The empirical evidence on the impact of automation and technology on jobs is mixed. In the short term, some workers are more vulnerable to displacement, so there are likely to be transition costs leading to undesirable consequences of lost income, income polarisation and rising inequality.
In the long run, however, technological advances boost productivity, which over time creates new jobs, allowing incomes and living standards to rise.
A 2017 RIETI discussion paper, using Japanese prefectural data, found increased robot density in manufacturing to be associated not only with greater productivity but also with local gains in employment and wages. This suggests embracing innovation outside of manufacturing should also provide long-term dividends. Technical innovation is also necessary to help alleviate a declining workforce.
That said, the Japanese government will need to carefully manage the transition.

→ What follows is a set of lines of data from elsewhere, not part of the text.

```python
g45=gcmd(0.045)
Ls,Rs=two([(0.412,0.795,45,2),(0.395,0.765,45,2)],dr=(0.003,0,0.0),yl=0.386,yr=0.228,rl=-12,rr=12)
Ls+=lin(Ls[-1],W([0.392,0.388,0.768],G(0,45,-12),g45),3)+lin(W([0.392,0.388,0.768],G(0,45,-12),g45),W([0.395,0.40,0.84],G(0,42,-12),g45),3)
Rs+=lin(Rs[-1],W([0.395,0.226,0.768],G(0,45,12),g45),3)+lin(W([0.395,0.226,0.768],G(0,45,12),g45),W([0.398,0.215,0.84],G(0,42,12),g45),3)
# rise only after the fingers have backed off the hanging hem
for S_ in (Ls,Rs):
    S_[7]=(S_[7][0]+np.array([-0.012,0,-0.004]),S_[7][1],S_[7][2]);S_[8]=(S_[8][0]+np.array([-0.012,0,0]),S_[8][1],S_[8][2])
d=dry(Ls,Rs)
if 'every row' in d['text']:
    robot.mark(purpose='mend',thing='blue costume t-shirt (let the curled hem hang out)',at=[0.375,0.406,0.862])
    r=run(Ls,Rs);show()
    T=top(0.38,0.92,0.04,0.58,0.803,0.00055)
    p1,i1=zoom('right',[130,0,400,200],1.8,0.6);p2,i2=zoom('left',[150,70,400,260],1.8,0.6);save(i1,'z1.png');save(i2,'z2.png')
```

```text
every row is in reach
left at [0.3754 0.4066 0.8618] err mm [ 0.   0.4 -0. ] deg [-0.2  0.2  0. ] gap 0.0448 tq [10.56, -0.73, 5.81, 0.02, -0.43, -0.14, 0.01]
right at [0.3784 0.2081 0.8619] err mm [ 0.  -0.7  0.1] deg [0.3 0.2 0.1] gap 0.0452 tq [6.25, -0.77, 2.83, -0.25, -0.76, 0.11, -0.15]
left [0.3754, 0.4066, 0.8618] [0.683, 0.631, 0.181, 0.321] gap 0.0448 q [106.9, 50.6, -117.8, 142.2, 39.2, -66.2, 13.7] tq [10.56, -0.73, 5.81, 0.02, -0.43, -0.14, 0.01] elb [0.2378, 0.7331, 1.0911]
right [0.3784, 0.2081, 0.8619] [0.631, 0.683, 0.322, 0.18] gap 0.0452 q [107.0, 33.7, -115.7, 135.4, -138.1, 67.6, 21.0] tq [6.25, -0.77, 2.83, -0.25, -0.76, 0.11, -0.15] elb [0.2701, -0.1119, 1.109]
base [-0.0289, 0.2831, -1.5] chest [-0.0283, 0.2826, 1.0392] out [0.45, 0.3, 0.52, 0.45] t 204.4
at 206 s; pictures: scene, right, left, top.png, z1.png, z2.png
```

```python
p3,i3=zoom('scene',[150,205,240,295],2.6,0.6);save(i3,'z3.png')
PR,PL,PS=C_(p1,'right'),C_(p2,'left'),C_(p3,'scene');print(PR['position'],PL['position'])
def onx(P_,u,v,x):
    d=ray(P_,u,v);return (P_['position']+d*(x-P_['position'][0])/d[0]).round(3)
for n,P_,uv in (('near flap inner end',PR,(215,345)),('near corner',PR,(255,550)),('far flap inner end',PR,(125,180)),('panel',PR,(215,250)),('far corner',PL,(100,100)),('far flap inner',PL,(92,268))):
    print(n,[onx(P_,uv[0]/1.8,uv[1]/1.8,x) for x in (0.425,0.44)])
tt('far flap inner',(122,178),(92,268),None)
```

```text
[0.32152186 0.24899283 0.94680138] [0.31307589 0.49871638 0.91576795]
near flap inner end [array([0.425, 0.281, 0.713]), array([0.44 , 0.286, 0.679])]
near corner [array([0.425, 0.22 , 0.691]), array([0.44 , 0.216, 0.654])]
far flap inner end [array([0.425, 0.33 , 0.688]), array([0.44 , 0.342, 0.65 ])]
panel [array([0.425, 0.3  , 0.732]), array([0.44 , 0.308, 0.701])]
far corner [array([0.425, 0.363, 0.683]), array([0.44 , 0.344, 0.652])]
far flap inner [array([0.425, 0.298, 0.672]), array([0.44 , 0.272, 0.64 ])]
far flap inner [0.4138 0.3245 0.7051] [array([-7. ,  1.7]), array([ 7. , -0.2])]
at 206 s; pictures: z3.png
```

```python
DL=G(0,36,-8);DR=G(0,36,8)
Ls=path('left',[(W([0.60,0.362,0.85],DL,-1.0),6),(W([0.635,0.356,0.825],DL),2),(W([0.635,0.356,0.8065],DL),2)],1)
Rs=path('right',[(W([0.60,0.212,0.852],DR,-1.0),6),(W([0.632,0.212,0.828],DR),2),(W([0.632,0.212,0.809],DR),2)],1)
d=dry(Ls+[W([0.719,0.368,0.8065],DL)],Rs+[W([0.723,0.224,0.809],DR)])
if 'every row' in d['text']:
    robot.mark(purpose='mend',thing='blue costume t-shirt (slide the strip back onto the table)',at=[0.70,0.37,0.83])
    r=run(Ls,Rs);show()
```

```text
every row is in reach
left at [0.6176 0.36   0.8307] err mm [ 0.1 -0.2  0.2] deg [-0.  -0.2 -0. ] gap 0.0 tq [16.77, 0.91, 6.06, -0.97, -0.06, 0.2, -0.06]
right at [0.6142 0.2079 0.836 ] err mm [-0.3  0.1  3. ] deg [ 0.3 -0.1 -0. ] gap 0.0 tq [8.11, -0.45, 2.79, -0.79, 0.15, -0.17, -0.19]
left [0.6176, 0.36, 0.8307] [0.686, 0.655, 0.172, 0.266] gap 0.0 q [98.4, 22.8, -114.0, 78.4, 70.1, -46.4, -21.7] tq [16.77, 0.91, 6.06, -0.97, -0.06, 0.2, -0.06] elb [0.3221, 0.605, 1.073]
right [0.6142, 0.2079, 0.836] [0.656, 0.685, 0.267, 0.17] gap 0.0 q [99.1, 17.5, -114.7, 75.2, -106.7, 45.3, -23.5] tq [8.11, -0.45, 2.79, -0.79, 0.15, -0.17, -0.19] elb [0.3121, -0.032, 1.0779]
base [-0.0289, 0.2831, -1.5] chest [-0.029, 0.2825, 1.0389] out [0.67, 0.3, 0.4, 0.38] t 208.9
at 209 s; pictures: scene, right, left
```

Strong and effective social safety nets will be crucial to support workers displaced or disadvantaged. In addition, the government can take a proactive position in educating and reskilling workers to enable them to take advantage of jobs in a high-tech world.
Increasing technological change in Japan will affect a spectrum of industries and improve quality of living. Japan is a relatively unique case in the world given its negative labour-force dynamics.
Productivity supported by investment in automation, AI and technology will need to feature strongly as an engine supporting long-term economic growth. Japan’s experience could hold valuable lessons for economies such as China, South Korea and Europe, which are facing similar demographic trends.